Selon l’ex-président de la CENI, cette mesure aurait plongé les populations de l’Est dans une crise économique brutale, les empêchant d’accéder à leurs économies et les faisant basculer dans la dépendance humanitaire.
Une décision vue comme “punition collective”
Pour Nangaa, la fermeture des établissements financiers dépasse la logique sécuritaire :
« Une décision illégale, une punition collective contre les Baswahili », accuse-t-il.

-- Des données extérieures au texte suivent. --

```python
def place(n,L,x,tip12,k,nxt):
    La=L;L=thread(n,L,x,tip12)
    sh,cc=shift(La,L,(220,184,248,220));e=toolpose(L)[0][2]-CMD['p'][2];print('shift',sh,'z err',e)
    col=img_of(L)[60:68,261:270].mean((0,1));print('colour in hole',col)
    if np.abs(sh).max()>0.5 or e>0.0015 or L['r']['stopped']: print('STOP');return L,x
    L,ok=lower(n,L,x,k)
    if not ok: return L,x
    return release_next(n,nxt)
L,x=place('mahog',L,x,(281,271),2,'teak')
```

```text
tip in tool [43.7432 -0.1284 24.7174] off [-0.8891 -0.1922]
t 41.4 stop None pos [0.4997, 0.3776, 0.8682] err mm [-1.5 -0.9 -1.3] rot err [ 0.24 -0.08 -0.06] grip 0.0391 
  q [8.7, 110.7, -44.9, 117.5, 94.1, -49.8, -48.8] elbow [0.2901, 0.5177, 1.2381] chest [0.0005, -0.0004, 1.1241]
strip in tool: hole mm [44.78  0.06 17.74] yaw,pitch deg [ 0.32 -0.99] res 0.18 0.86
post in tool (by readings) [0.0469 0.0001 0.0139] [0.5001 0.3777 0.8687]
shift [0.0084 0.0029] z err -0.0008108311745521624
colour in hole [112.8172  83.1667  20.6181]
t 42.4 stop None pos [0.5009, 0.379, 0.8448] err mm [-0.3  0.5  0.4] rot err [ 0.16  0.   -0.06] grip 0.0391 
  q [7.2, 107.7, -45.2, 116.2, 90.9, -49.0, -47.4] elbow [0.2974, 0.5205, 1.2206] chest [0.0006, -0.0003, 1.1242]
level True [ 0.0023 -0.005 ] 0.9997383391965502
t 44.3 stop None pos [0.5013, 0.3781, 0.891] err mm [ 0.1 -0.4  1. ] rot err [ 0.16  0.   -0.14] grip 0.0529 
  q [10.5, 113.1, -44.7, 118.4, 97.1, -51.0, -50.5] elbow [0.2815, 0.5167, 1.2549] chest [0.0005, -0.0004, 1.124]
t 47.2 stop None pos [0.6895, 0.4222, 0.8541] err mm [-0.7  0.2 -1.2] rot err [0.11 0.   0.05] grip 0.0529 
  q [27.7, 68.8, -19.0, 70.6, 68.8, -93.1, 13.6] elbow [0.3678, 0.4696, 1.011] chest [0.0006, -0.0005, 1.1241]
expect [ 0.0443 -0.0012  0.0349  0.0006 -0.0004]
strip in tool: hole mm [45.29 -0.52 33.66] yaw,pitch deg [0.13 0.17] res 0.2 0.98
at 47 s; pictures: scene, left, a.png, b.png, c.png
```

L’ex-haut fonctionnaire estime qu’une partie de la population de l’Est est injustement considérée comme étrangère au sein même de la République. Dans son message, il dénonce une politique supposée d’exclusion et de stigmatisation des communautés swahiliphones.

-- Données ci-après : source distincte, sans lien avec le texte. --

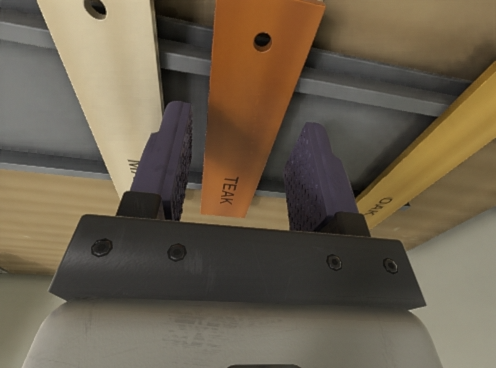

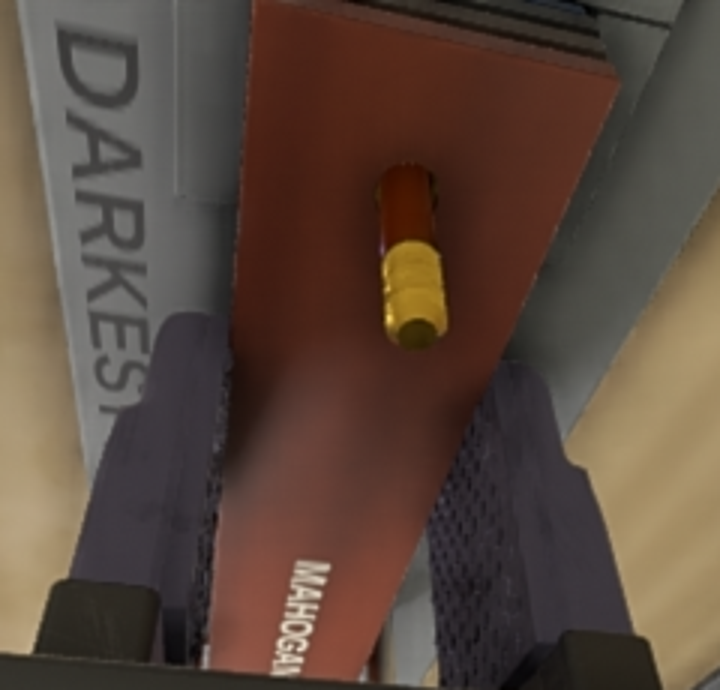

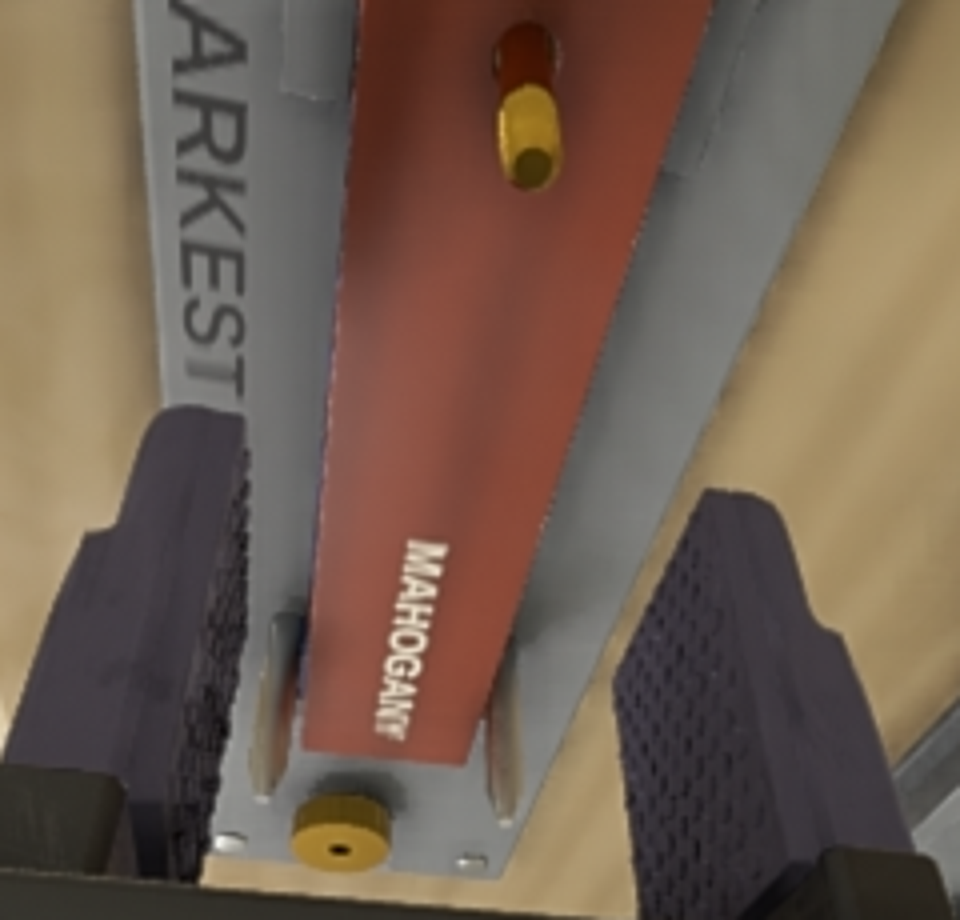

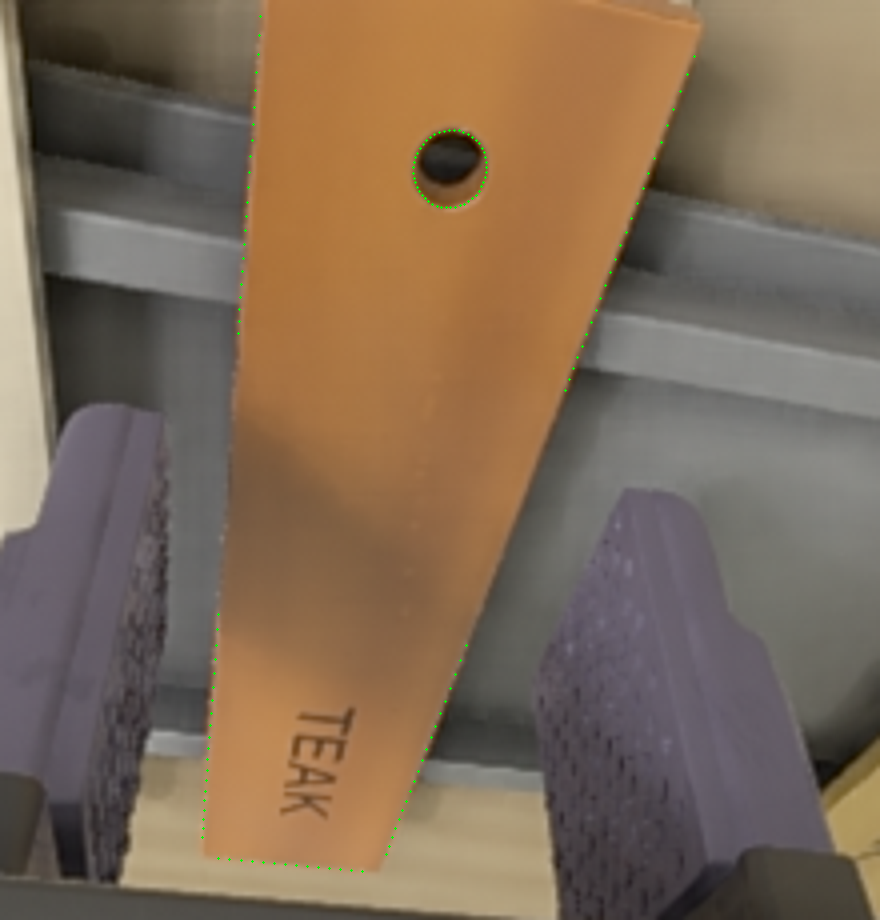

Kinshasa n’a pas, pour l’heure, répondu à ces accusations.
Paradoxe humanitaire pointé du doigt
Le chef de l’AFC dénonce ensuite un paradoxe : selon lui, après avoir privé les populations locales de leurs propres moyens financiers, Tshisekedi solliciterait désormais une aide internationale destinée à ces mêmes zones.
« Ceux qui vivaient dignement sont devenus dépendants », écrit-il, accusant le gouvernement d’avoir alimenté malgré lui le « business humanitaire ».

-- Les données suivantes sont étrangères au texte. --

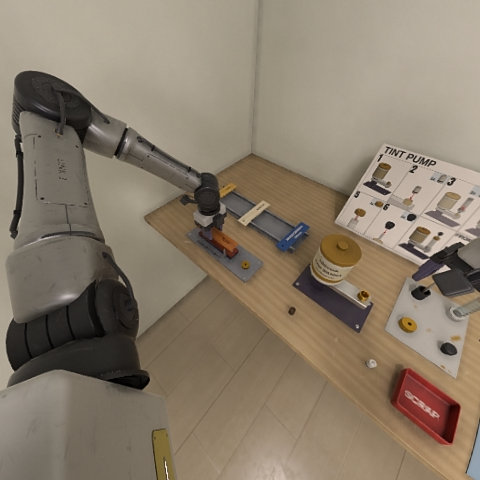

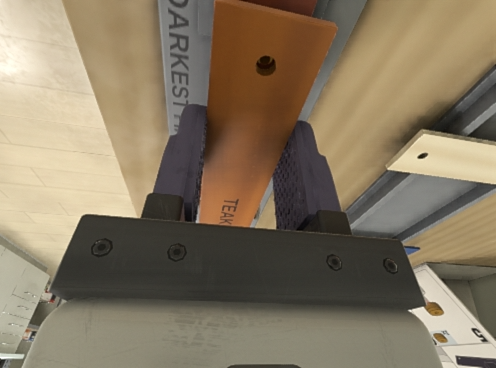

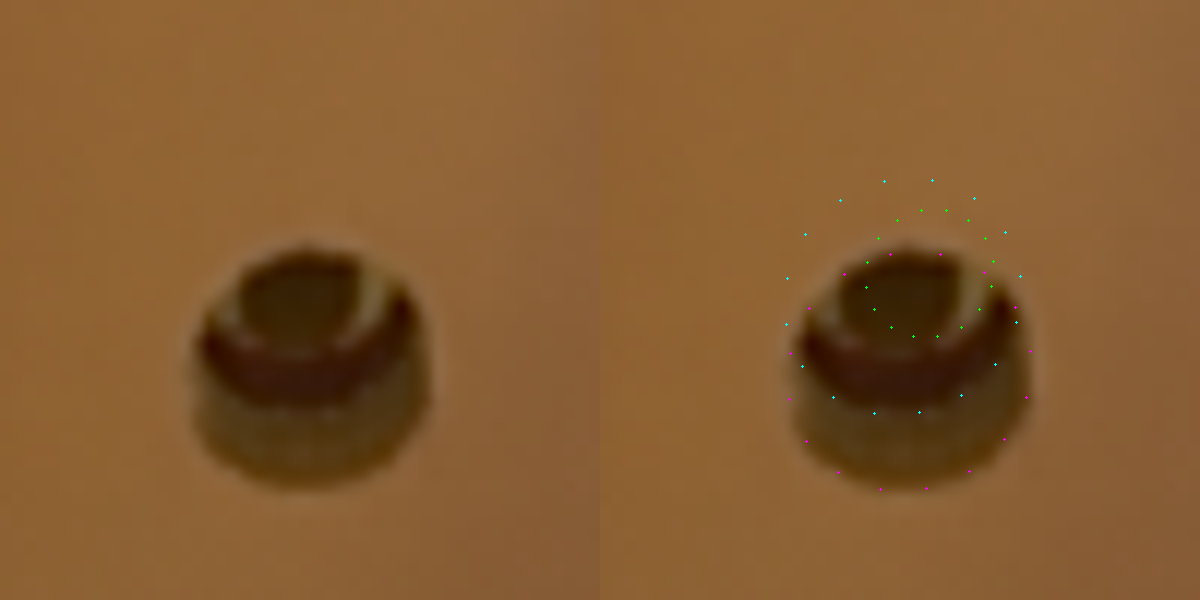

Cette critique s’inscrit dans un discours récurrent à l’Est : une méfiance envers les mécanismes d’aide internationale perçus comme durables mais peu transformateurs.
Un contexte de guerre et de polarisation
Les propos interviennent alors que l’Est reste le théâtre d’une guerre ouverte entre FARDC, milices locales, armée rwandaise et M23. La situation humanitaire y est critique, et la prise de Goma puis Bukavu par les rebelles a bouleversé l’équilibre politique national.
Nangaa cherche clairement à capitaliser sur ce moment pour renforcer sa position politique et celle de l’AFC, qui ambitionne un changement de pouvoir à Kinshasa.
Une attaque politique assumée
Dans un ton défiant, l’opposant met au défi Tshisekedi de rouvrir l’aéroport de Goma sous contrôle gouvernemental — une provocation directement liée à la présence de l’AFC/M23 dans la région.
Au-delà de la charge, le message reflète trois lignes de fracture majeures :
• la question de l’appartenance nationale et des identités régionales
• la lutte pour le contrôle de l’Est
• la compétition narrative autour du rôle de l’État et des acteurs régionaux
Un débat national sensible
Les accusations de tribalisme et de discrimination communautaire constituent l’un des sujets les plus inflammables en RDC. Elles soulignent la défiance persistante d’une partie de la population de l’Est envers Kinshasa, dans un contexte où la question de la souveraineté territoriale est plus que jamais au centre du débat.
Le gouvernement, lui, considère l’AFC et le M23 comme des mouvements soutenus par le Rwanda visant à déstabiliser l’État congolais — une accusation ferme rejetée par Kigali et les groupes concernés.